Ignorar estas causas e confiar apenas na prisão como solução cria um círculo vicioso dentro do sistema de justiça, uma “porta giratória” para os mesmos indivíduos. Estas situações sobrecarregam ainda mais os já escassos recursos do sistema.

Quanto à questão de saber se penas mais severas dissuadem o crime de forma mais eficaz do que a prevenção e a reabilitação… se há alguma evidência, ela é contrária a isso.

MS: Como é que estas reformas poderão afetar os processos judiciais em termos de duração, custos e volume de casos?

MA: • As alterações propostas abordam áreas que já são rotineiramente consideradas durante audiências de fiança e de sentença.

As reformas correm o risco de desviar os já escassos recursos do sistema de justiça criminal dos casos mais graves.

As novas disposições sobre fiança levarão a um aumento de audiências contestadas.

Isto criará inevitavelmente um problema circular – mais audiências contestadas e poucos recursos resultarão em mais pessoas detidas a aguardar audiências, gerando atrasos e maiores tempos de espera para marcar julgamentos.
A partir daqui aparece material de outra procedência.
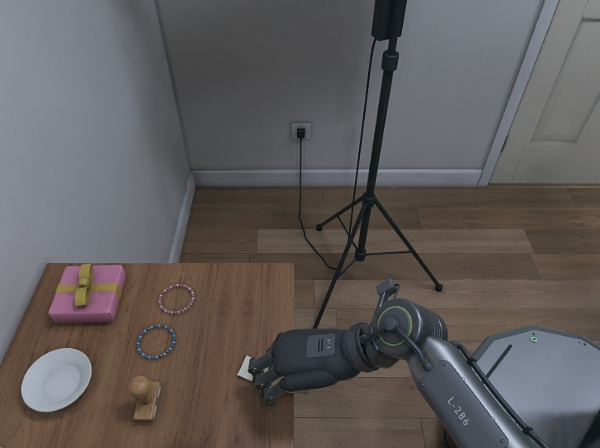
Se a “detenção” se tornar o ponto de partida, indivíduos presumidos inocentes permanecerão presos durante períodos mais longos enquanto aguardam julgamento.

A falta de recursos para lidar com esta situação fará com que casos mais graves e violentos compitam com casos menos sérios pelo tempo e atenção dos tribunais.

Tudo isto agravará a sobrelotação das prisões e poderá levar à necessidade de construir mais instituições, sem resolver as causas profundas da criminalidade.